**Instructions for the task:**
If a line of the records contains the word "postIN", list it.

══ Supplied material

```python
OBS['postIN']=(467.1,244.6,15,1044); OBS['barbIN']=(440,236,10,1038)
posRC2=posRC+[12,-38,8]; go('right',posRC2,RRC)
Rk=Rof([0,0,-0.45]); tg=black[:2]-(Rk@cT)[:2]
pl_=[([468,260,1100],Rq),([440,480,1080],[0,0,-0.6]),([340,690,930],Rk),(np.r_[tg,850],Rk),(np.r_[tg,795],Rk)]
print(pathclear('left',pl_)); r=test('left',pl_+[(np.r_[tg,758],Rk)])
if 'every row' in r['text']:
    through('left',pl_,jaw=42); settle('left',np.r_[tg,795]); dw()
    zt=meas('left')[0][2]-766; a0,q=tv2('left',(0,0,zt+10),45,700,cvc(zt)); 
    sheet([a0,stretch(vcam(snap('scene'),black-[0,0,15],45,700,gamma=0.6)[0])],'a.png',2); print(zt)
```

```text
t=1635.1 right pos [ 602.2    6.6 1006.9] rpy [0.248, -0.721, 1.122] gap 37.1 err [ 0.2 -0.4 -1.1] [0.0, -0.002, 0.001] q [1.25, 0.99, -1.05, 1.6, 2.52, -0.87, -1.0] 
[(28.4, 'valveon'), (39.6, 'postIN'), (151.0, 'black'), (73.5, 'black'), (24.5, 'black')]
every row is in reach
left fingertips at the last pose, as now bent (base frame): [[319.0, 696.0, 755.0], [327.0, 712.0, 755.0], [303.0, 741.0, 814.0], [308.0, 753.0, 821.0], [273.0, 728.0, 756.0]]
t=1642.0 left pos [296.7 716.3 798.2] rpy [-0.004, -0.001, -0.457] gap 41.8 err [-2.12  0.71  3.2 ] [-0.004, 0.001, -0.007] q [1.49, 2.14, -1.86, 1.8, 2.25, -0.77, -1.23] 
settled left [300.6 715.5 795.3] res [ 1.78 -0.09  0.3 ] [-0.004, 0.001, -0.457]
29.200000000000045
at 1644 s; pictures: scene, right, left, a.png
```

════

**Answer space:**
OBS['postIN']=(467.1,244.6,15,1044); OBS['barbIN']=(440,236,10,1038)
[(28.4, 'valveon'), (39.6, 'postIN'), (151.0, 'black'), (73.5, 'black'), (24.5, 'black')]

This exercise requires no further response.